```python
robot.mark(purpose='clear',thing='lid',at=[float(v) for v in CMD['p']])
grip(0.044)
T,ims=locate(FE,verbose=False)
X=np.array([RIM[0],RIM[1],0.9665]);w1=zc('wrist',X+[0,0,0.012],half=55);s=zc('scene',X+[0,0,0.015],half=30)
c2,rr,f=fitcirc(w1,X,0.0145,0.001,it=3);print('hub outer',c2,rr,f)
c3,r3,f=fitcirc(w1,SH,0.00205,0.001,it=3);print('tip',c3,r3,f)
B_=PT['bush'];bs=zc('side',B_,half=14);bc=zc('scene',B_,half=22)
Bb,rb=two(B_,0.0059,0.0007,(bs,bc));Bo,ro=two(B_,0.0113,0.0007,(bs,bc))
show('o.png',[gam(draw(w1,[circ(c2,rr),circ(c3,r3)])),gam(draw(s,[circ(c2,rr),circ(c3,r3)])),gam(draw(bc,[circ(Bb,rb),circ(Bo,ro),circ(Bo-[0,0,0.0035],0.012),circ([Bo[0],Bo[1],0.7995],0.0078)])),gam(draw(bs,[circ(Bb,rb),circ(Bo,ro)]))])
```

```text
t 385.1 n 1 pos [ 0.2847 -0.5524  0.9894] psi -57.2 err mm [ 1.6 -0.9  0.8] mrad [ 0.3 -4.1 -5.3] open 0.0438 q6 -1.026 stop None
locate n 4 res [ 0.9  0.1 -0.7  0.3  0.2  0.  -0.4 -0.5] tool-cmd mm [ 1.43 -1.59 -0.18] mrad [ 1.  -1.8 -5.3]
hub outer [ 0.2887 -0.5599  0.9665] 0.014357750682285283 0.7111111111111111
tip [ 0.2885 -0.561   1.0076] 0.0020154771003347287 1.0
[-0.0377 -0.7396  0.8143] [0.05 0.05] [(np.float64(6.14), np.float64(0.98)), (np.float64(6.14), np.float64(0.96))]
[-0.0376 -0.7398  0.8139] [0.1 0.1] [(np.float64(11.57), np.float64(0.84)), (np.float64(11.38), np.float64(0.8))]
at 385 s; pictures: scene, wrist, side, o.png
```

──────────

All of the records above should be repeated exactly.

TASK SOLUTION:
```python
robot.mark(purpose='clear',thing='lid',at=[float(v) for v in CMD['p']])
grip(0.044)
T,ims=locate(FE,verbose=False)
X=np.array([RIM[0],RIM[1],0.9665]);w1=zc('wrist',X+[0,0,0.012],half=55);s=zc('scene',X+[0,0,0.015],half=30)
c2,rr,f=fitcirc(w1,X,0.0145,0.001,it=3);print('hub outer',c2,rr,f)
c3,r3,f=fitcirc(w1,SH,0.00205,0.001,it=3);print('tip',c3,r3,f)
B_=PT['bush'];bs=zc('side',B_,half=14);bc=zc('scene',B_,half=22)
Bb,rb=two(B_,0.0059,0.0007,(bs,bc));Bo,ro=two(B_,0.0113,0.0007,(bs,bc))
show('o.png',[gam(draw(w1,[circ(c2,rr),circ(c3,r3)])),gam(draw(s,[circ(c2,rr),circ(c3,r3)])),gam(draw(bc,[circ(Bb,rb),circ(Bo,ro),circ(Bo-[0,0,0.0035],0.012),circ([Bo[0],Bo[1],0.7995],0.0078)])),gam(draw(bs,[circ(Bb,rb),circ(Bo,ro)]))])
```

```text
t 385.1 n 1 pos [ 0.2847 -0.5524  0.9894] psi -57.2 err mm [ 1.6 -0.9  0.8] mrad [ 0.3 -4.1 -5.3] open 0.0438 q6 -1.026 stop None
locate n 4 res [ 0.9  0.1 -0.7  0.3  0.2  0.  -0.4 -0.5] tool-cmd mm [ 1.43 -1.59 -0.18] mrad [ 1.  -1.8 -5.3]
hub outer [ 0.2887 -0.5599  0.9665] 0.014357750682285283 0.7111111111111111
tip [ 0.2885 -0.561   1.0076] 0.0020154771003347287 1.0
[-0.0377 -0.7396  0.8143] [0.05 0.05] [(np.float64(6.14), np.float64(0.98)), (np.float64(6.14), np.float64(0.96))]
[-0.0376 -0.7398  0.8139] [0.1 0.1] [(np.float64(11.57), np.float64(0.84)), (np.float64(11.38), np.float64(0.8))]
at 385 s; pictures: scene, wrist, side, o.png
```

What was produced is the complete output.